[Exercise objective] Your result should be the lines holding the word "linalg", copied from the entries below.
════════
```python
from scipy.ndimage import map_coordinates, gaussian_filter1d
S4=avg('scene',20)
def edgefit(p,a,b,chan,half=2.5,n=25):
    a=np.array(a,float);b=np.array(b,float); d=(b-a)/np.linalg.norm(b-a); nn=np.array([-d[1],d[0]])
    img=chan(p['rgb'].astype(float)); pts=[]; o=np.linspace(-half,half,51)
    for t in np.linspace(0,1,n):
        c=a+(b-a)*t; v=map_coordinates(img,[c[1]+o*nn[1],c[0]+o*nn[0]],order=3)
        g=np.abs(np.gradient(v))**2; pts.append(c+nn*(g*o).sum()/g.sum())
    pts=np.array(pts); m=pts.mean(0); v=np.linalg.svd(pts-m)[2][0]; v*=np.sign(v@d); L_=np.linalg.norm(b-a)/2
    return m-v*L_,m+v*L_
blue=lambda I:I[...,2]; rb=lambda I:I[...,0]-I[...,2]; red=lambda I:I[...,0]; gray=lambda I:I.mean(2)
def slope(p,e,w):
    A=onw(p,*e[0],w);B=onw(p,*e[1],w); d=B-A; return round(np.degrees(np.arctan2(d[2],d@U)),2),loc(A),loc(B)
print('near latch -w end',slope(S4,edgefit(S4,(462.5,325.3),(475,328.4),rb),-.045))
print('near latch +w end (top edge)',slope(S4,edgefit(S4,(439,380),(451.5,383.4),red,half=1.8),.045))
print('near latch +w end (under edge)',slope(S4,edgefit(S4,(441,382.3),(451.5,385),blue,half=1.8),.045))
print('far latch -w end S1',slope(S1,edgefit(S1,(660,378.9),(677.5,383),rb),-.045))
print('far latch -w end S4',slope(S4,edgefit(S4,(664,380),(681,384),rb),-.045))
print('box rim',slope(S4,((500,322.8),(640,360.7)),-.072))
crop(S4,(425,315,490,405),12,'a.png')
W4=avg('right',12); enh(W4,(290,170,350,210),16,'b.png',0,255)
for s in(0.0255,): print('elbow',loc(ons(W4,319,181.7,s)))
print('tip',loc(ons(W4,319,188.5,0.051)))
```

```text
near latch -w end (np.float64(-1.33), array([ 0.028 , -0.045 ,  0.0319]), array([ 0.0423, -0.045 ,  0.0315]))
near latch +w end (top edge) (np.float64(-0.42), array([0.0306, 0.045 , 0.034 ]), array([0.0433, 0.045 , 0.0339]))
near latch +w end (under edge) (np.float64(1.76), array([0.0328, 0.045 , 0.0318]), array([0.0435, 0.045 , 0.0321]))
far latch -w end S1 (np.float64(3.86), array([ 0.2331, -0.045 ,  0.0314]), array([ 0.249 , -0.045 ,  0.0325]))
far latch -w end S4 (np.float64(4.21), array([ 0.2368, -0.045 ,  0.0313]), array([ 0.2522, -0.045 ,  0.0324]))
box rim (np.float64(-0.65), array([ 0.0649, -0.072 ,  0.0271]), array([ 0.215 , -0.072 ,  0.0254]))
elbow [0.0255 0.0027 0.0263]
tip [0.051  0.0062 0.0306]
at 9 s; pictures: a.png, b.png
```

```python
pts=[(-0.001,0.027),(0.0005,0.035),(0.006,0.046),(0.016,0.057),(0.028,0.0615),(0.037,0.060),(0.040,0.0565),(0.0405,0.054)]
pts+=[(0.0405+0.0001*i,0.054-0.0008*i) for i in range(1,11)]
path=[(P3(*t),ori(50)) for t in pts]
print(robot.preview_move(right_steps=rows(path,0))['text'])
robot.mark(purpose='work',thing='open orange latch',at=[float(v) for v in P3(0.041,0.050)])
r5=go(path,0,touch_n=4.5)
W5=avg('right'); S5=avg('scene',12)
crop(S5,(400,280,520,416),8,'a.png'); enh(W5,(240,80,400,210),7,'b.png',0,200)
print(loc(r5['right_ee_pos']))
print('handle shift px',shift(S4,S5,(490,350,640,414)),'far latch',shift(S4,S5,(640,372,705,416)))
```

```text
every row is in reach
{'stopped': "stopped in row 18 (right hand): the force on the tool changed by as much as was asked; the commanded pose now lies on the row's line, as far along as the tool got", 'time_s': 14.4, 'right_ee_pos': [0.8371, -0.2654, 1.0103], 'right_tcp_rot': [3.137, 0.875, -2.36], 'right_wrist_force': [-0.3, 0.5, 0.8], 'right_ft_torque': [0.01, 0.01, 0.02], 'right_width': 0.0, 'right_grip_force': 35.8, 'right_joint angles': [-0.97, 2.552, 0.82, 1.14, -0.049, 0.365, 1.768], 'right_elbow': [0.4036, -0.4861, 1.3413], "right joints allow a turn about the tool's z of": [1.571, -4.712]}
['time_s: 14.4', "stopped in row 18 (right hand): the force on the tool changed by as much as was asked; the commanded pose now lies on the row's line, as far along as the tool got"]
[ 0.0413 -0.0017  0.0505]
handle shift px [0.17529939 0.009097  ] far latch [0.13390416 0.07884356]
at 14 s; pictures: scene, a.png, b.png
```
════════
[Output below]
    a=np.array(a,float);b=np.array(b,float); d=(b-a)/np.linalg.norm(b-a); nn=np.array([-d[1],d[0]])
    pts=np.array(pts); m=pts.mean(0); v=np.linalg.svd(pts-m)[2][0]; v*=np.sign(v@d); L_=np.linalg.norm(b-a)/2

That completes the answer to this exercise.